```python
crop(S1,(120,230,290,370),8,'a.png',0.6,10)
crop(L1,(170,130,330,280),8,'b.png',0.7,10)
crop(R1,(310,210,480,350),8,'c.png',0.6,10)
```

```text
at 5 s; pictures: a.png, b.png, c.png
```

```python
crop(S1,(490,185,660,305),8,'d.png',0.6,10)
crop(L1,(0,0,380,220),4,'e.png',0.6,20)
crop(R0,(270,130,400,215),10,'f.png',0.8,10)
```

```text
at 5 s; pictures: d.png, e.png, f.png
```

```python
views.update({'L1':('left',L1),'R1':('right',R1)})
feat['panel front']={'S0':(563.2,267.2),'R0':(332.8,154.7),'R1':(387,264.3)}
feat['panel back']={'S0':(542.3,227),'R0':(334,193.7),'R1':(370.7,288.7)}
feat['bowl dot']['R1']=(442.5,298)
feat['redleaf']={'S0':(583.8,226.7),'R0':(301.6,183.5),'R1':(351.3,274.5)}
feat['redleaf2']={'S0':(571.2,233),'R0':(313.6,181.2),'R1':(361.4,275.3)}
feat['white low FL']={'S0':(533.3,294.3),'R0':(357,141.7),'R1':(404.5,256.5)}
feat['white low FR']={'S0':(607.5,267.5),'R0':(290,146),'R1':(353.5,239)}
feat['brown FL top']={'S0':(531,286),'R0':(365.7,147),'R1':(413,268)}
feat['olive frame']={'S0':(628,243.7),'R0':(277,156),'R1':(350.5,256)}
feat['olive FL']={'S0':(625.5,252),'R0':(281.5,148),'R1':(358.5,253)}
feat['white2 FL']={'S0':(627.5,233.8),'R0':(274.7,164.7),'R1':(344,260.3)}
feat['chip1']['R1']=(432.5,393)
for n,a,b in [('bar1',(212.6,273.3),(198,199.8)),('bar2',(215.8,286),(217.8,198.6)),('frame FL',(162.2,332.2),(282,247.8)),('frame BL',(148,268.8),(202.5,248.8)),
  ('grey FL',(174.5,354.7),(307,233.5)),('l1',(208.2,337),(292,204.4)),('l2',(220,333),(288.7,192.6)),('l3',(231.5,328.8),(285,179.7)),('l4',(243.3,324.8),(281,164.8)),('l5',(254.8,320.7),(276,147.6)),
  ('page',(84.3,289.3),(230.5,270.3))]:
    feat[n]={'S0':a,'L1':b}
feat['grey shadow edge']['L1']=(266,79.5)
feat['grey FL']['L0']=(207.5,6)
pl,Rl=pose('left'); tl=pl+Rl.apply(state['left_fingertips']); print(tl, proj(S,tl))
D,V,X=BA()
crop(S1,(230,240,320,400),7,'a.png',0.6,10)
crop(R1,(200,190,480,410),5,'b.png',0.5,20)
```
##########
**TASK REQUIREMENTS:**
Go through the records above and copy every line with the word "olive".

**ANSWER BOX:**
feat['olive frame']={'S0':(628,243.7),'R0':(277,156),'R1':(350.5,256)}
feat['olive FL']={'S0':(625.5,252),'R0':(281.5,148),'R1':(358.5,253)}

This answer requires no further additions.